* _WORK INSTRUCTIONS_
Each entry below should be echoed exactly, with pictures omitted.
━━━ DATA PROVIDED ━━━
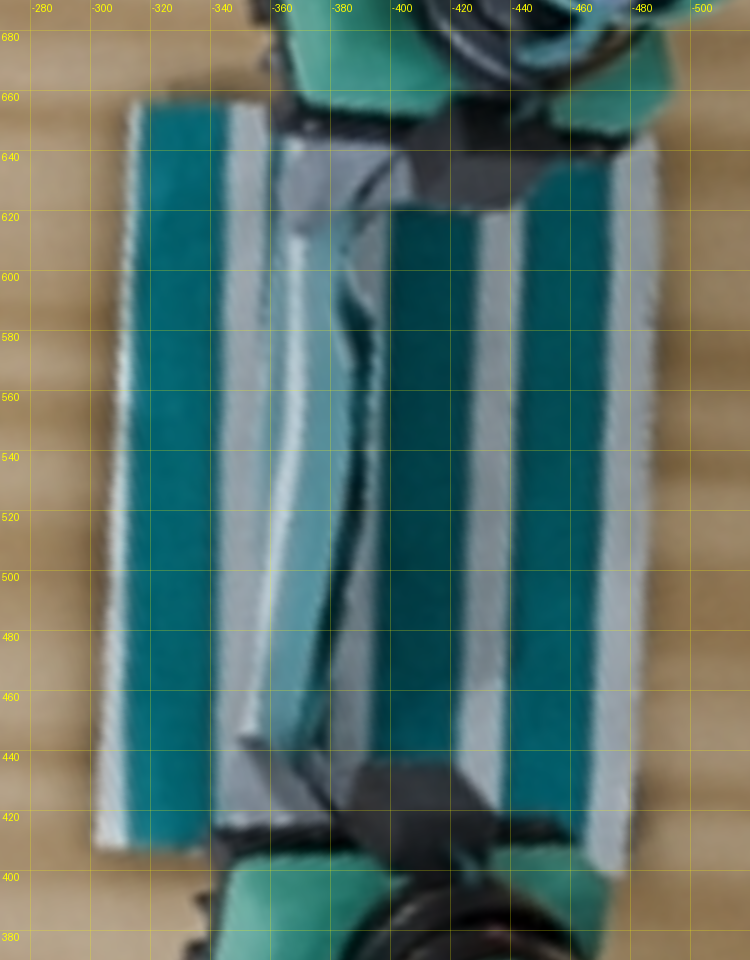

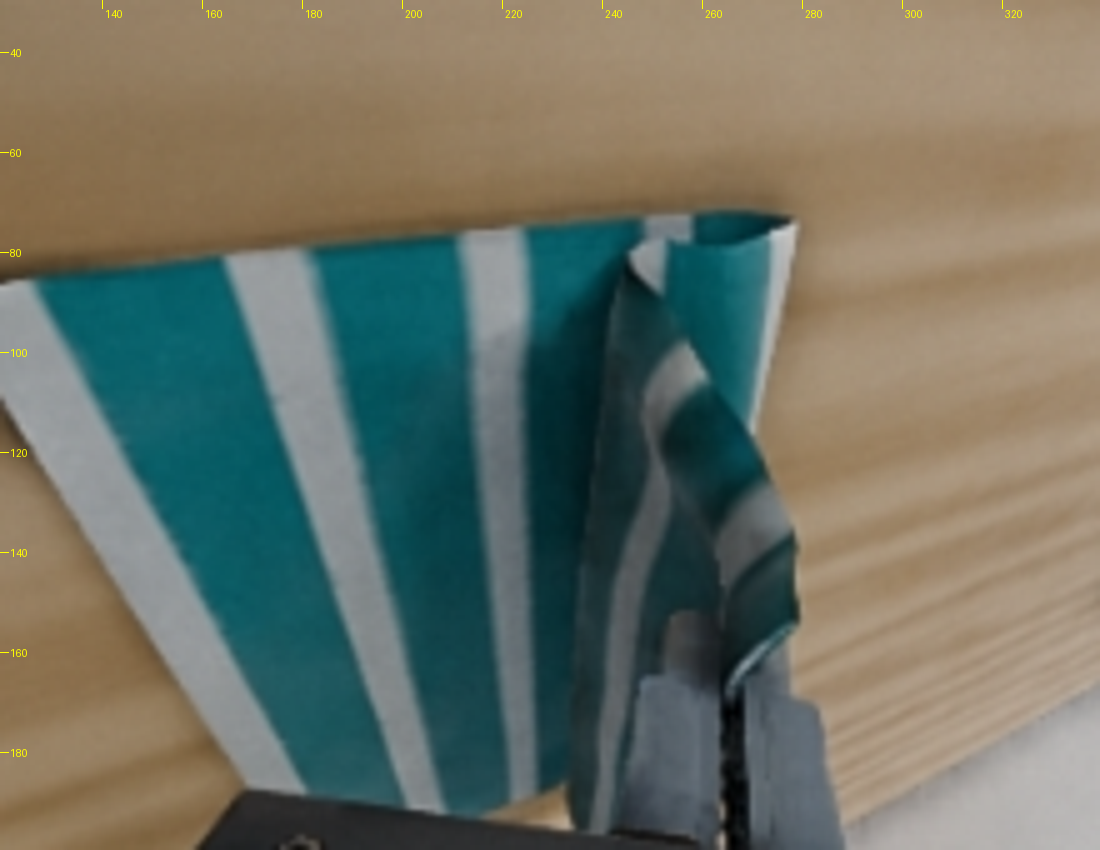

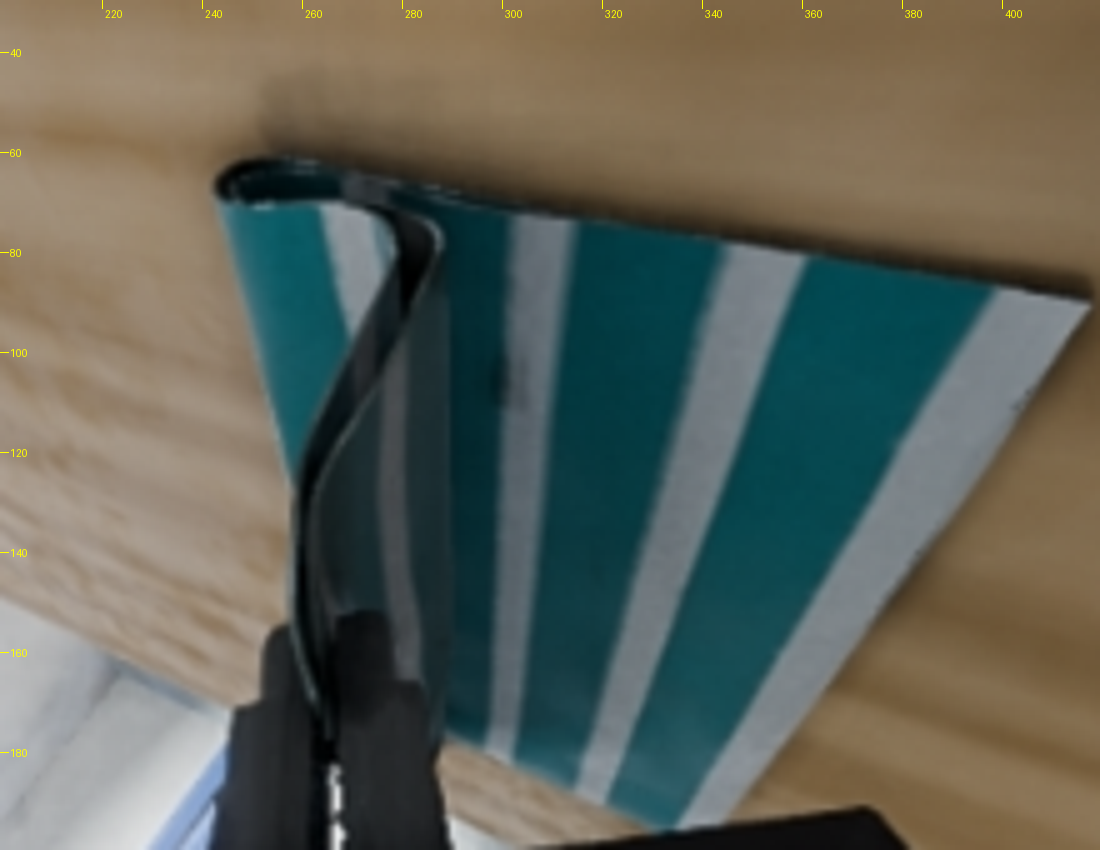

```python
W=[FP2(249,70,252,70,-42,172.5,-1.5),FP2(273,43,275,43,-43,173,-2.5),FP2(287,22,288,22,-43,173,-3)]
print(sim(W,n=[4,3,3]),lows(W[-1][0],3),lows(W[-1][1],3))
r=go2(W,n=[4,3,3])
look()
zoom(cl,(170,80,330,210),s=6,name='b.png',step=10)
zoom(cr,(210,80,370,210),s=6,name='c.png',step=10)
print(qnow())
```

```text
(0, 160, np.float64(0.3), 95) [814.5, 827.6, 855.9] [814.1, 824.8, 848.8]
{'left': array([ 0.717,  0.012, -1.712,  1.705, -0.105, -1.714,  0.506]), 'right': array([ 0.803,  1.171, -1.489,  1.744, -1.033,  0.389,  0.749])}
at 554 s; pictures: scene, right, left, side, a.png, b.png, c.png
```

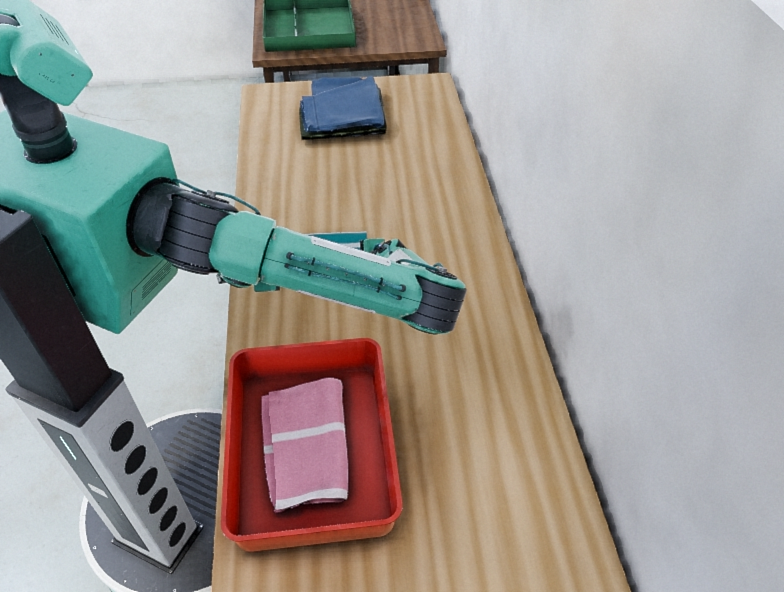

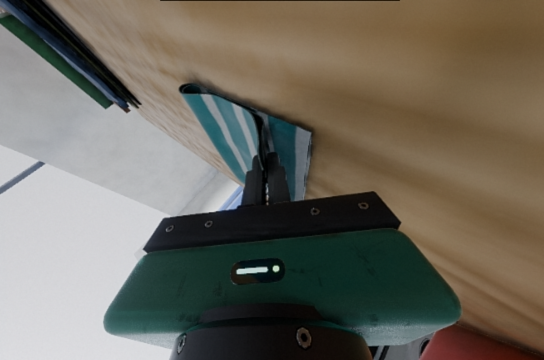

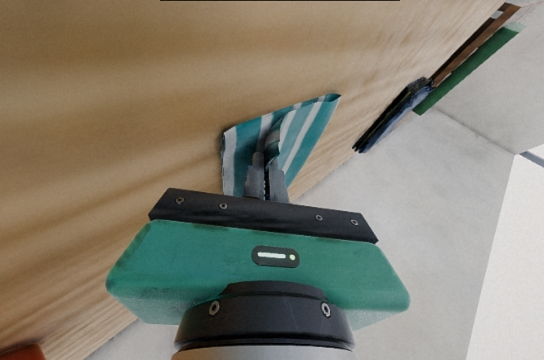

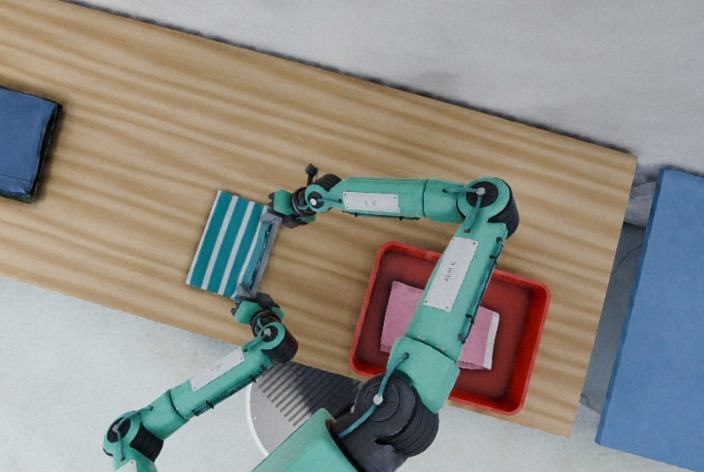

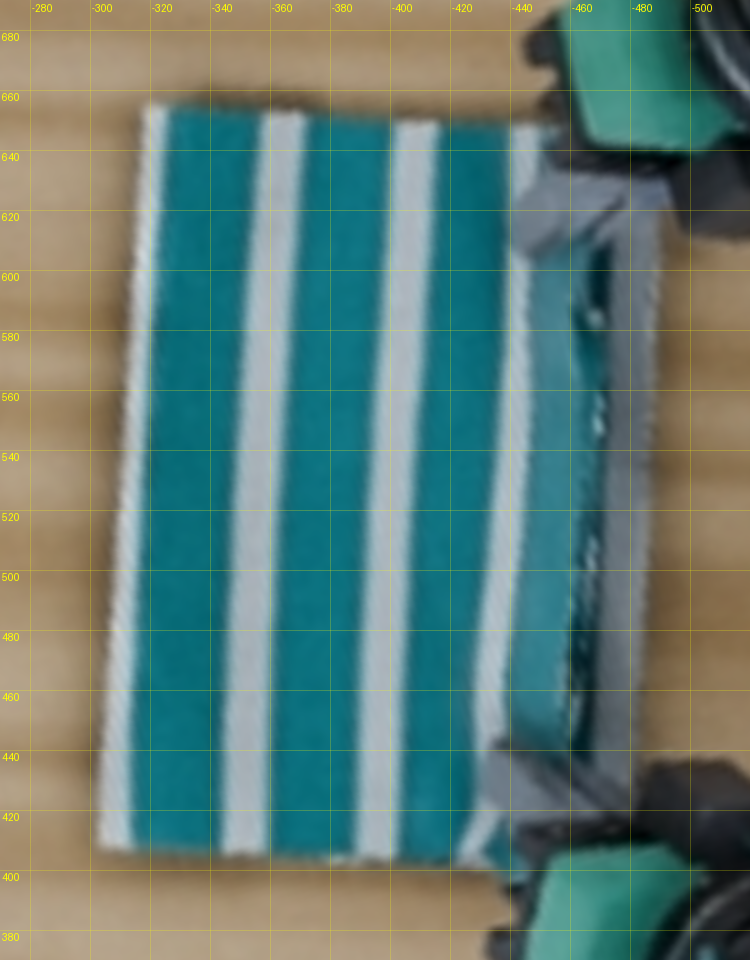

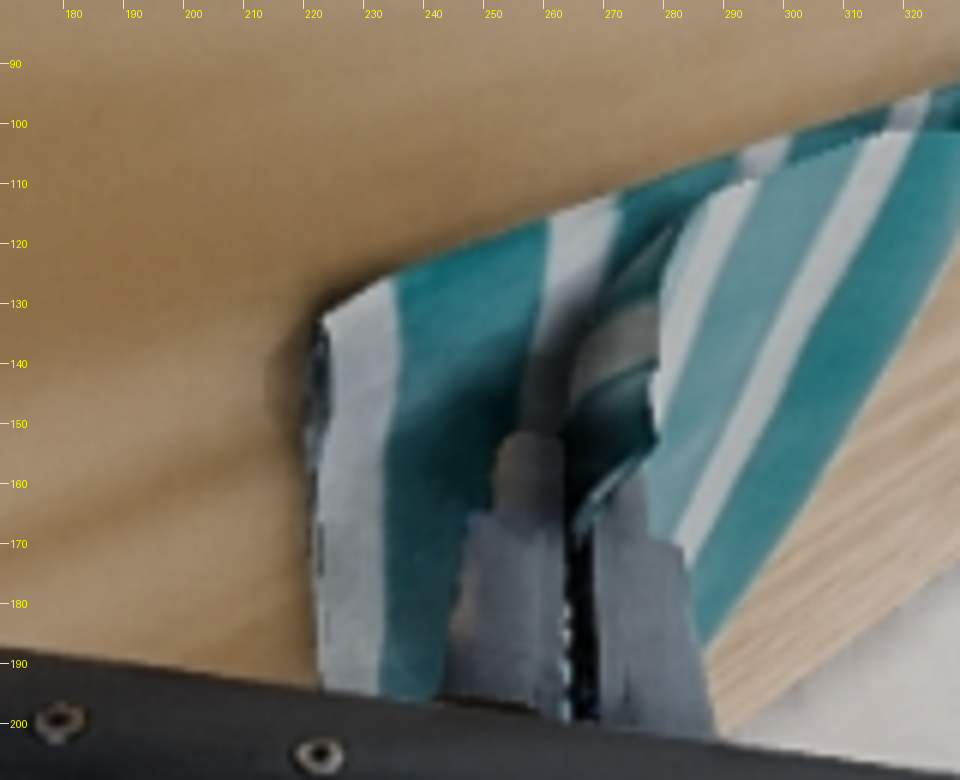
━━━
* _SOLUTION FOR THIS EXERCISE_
```python
W=[FP2(249,70,252,70,-42,172.5,-1.5),FP2(273,43,275,43,-43,173,-2.5),FP2(287,22,288,22,-43,173,-3)]
print(sim(W,n=[4,3,3]),lows(W[-1][0],3),lows(W[-1][1],3))
r=go2(W,n=[4,3,3])
look()
zoom(cl,(170,80,330,210),s=6,name='b.png',step=10)
zoom(cr,(210,80,370,210),s=6,name='c.png',step=10)
print(qnow())
```

```text
(0, 160, np.float64(0.3), 95) [814.5, 827.6, 855.9] [814.1, 824.8, 848.8]
{'left': array([ 0.717,  0.012, -1.712,  1.705, -0.105, -1.714,  0.506]), 'right': array([ 0.803,  1.171, -1.489,  1.744, -1.033,  0.389,  0.749])}
at 554 s; pictures: scene, right, left, side, a.png, b.png, c.png
```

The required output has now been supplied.